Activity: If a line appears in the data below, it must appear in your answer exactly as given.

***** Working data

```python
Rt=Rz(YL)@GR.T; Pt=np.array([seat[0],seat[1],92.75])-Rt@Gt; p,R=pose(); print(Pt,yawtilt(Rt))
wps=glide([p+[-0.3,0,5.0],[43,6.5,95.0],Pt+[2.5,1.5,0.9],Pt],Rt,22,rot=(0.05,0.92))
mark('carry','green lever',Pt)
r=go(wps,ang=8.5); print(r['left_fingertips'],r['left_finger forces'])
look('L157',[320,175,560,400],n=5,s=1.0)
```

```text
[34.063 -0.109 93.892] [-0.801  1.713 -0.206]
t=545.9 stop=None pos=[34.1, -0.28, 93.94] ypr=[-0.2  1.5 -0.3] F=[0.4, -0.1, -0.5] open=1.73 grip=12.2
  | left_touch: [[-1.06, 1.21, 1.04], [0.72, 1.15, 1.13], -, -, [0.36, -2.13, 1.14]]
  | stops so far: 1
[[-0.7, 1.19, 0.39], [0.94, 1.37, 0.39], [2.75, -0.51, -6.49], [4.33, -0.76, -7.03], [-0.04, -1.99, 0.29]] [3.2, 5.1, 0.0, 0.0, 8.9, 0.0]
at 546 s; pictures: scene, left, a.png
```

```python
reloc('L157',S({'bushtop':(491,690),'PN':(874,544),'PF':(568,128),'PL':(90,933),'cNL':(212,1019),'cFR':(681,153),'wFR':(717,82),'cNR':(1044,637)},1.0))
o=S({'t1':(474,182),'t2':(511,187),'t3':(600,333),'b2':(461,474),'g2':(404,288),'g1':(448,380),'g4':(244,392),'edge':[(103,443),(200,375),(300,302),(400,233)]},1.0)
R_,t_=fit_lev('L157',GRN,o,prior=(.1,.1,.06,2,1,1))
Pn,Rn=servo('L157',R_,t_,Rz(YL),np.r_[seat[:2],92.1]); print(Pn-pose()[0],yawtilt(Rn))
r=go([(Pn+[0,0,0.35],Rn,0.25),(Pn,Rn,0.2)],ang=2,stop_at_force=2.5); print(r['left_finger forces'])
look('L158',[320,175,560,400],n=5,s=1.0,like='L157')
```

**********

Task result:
```python
Rt=Rz(YL)@GR.T; Pt=np.array([seat[0],seat[1],92.75])-Rt@Gt; p,R=pose(); print(Pt,yawtilt(Rt))
wps=glide([p+[-0.3,0,5.0],[43,6.5,95.0],Pt+[2.5,1.5,0.9],Pt],Rt,22,rot=(0.05,0.92))
mark('carry','green lever',Pt)
r=go(wps,ang=8.5); print(r['left_fingertips'],r['left_finger forces'])
look('L157',[320,175,560,400],n=5,s=1.0)
```

```text
[34.063 -0.109 93.892] [-0.801  1.713 -0.206]
t=545.9 stop=None pos=[34.1, -0.28, 93.94] ypr=[-0.2  1.5 -0.3] F=[0.4, -0.1, -0.5] open=1.73 grip=12.2
  | left_touch: [[-1.06, 1.21, 1.04], [0.72, 1.15, 1.13], -, -, [0.36, -2.13, 1.14]]
  | stops so far: 1
[[-0.7, 1.19, 0.39], [0.94, 1.37, 0.39], [2.75, -0.51, -6.49], [4.33, -0.76, -7.03], [-0.04, -1.99, 0.29]] [3.2, 5.1, 0.0, 0.0, 8.9, 0.0]
at 546 s; pictures: scene, left, a.png
```

```python
reloc('L157',S({'bushtop':(491,690),'PN':(874,544),'PF':(568,128),'PL':(90,933),'cNL':(212,1019),'cFR':(681,153),'wFR':(717,82),'cNR':(1044,637)},1.0))
o=S({'t1':(474,182),'t2':(511,187),'t3':(600,333),'b2':(461,474),'g2':(404,288),'g1':(448,380),'g4':(244,392),'edge':[(103,443),(200,375),(300,302),(400,233)]},1.0)
R_,t_=fit_lev('L157',GRN,o,prior=(.1,.1,.06,2,1,1))
Pn,Rn=servo('L157',R_,t_,Rz(YL),np.r_[seat[:2],92.1]); print(Pn-pose()[0],yawtilt(Rn))
r=go([(Pn+[0,0,0.35],Rn,0.25),(Pn,Rn,0.2)],ang=2,stop_at_force=2.5); print(r['left_finger forces'])
look('L158',[320,175,560,400],n=5,s=1.0,like='L157')
```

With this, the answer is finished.